Jakarta, Multikel.com,  Kementrian Pariwisata (Kemenpar) pada hari ini, , Senin 8/4/2019. secara resmi meluncurkan Indonesia Muslim Travel Index (IMTI) 2019 di kantor Kementerian Pariwisata (Kemenpar).

IMTI 2019  merupakan acuan standar global destinasi pariwisata halal Indonesia 2019 yang  mengacu pada  GMTI (Global Muslim Travel Index). Tahun ini Indonesia tahun menargetkan adi ranking pertama destinasi wisata halal terbaik dunia versi GMTI. Saat ini Indonesia masih berada di ranking ke-2 bersama Uni Emirat Arab.

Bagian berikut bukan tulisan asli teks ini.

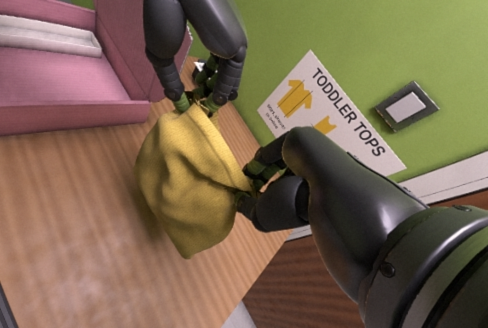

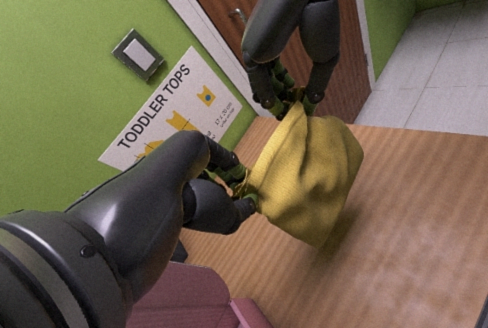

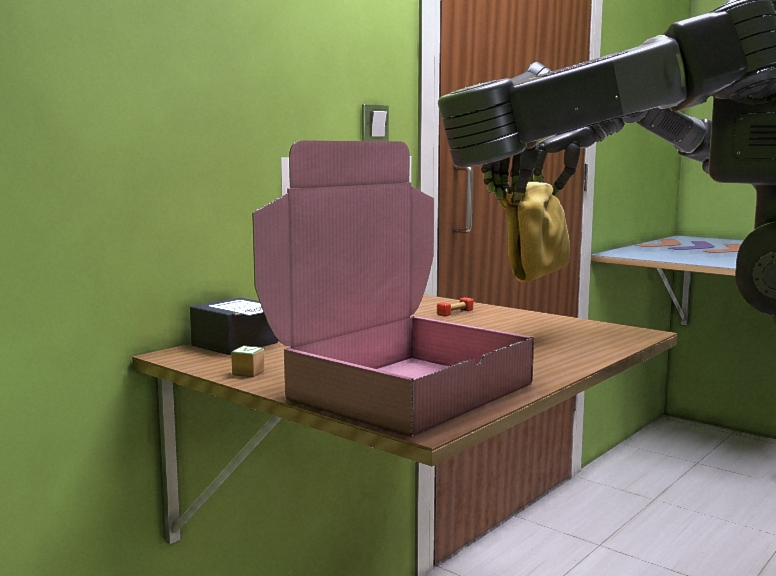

IMTI 2019 mengacu pada standar global GMTI, kata Ni Wayan Giri, mengadopsi 4 kriteria GMTI yaitu: meliputi Access, Communication, Environment dan Services (ACES) keempat kriteria tersebut diuraikan sebagai berikut:  

1. Access (akses) terdiri atas; kemudahan visa, kemudahan transportasi udara, ketersediaan infrastruktur transportasi.

2. Communication (komunikasi) terdiri atas; terjangkau komunikasi, kemudahan berkomunikasi , dan tersedianya fasilitas internet.

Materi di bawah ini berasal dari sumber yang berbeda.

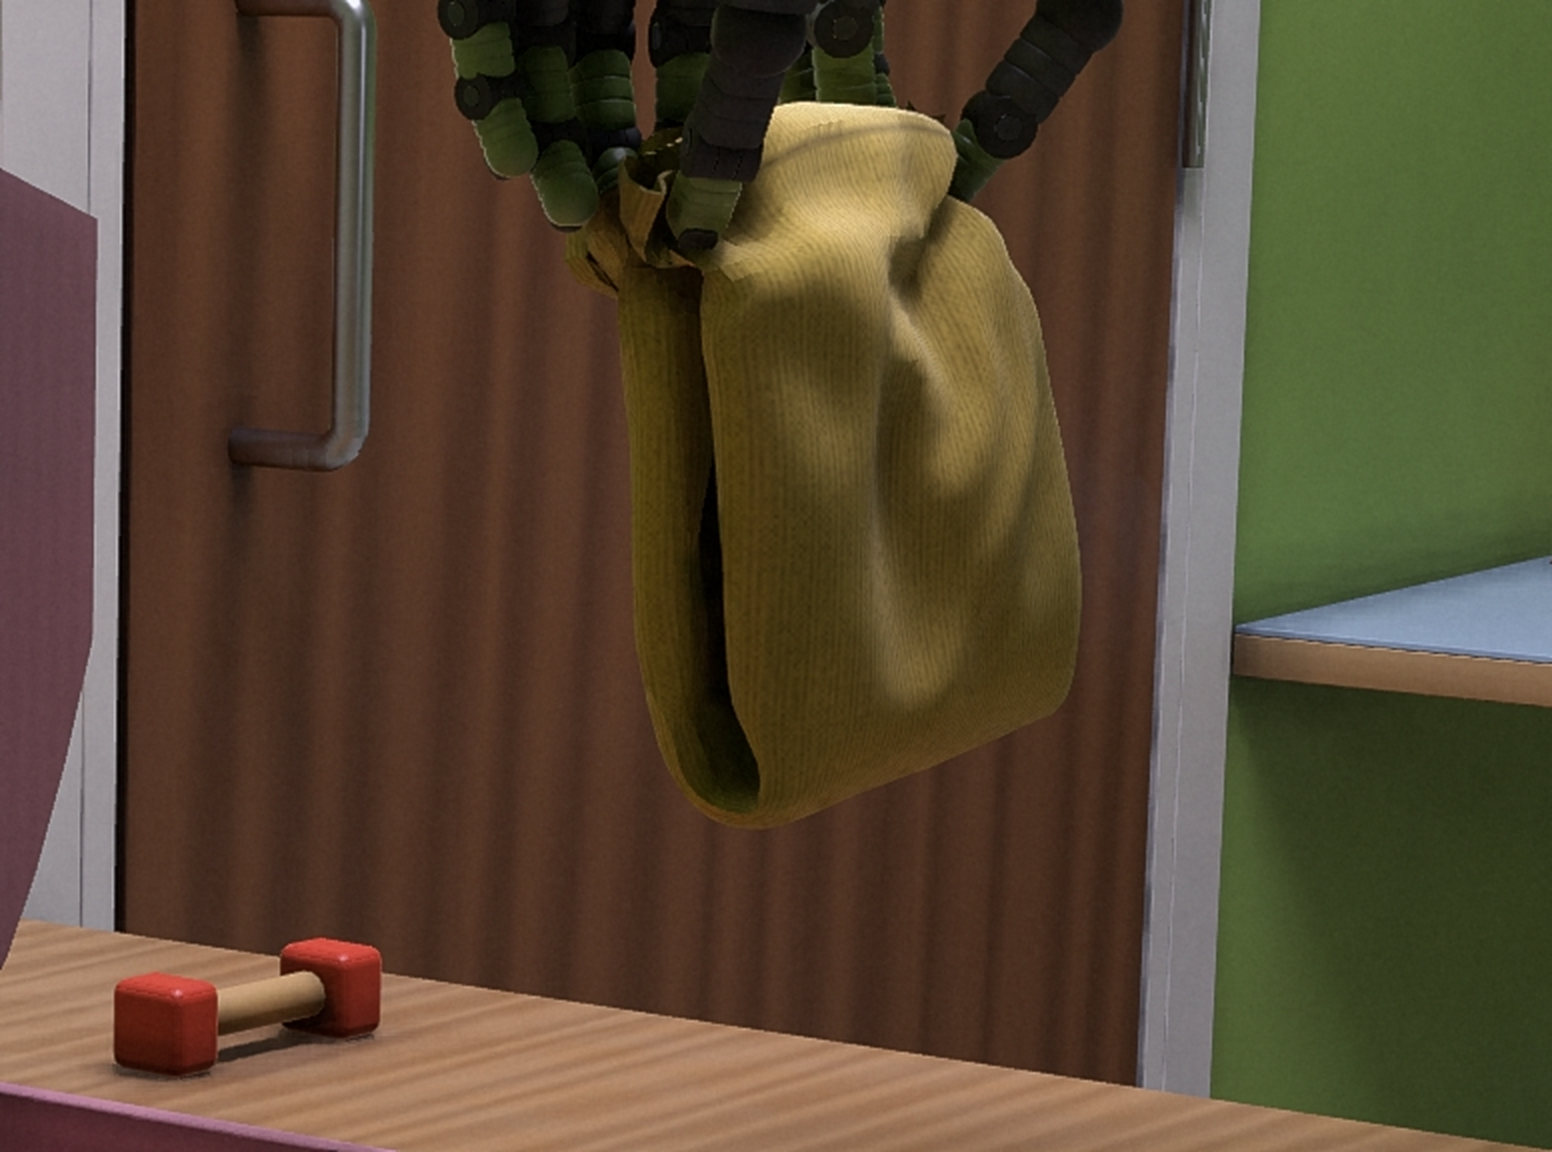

3. Environment (lingkungan) terdiri atas; keamanan dan budaya, tingkat kunjungan dan cuaca yang mendukung.

4. Services  (pelayanan) terdiri atas; kebutuhan utama (makanan halal dan tersedianya alokasi tempat dan waktu untuk  Muslim menunaikan Ibadahnya); pelayanan utama (hotel dan bandara),  dan pengalaman unik.

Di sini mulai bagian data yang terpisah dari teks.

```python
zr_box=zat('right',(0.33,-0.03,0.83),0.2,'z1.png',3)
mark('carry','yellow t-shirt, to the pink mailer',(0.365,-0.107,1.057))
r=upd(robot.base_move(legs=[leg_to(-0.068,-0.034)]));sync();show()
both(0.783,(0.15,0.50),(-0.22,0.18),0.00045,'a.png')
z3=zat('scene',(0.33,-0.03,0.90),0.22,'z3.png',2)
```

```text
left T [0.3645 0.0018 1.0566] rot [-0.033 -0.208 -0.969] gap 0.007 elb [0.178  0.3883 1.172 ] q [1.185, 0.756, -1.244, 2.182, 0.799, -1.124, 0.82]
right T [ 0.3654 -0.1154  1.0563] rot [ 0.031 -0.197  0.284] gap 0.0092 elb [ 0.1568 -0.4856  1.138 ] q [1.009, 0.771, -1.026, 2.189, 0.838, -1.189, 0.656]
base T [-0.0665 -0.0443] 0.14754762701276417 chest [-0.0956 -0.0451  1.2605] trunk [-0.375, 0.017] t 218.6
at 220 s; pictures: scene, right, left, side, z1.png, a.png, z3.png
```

Sementara itu CEO CrescentRating dan HalalTrip, Fazal Bahardeen  mengindikasikan jika pariwisata halal menyediakan kesempatan yang besar bagi Indonesia untuk memperluas perkembangan ekonominya. “Indonesia memiliki beberapa keunggulan komparatif seperti negara dengan populasi muslim terbesar di dunia, memiliki banyak pantai yang indah, infrastruktur dasar, serta warisan budaya yang beragam. Hal tersebut membuat Indonesia berda pada posisi yang tepat untuk menjadi salah satu destinasi wisata halal global terbaik. IMTI akan membantu para pemangku kepentingan di sektor pariwisata untuk memainkan peran penting dalam mempercepat pertumbuhan pariwisata halal di Indonesia ” ujar Fazal Bahardeen.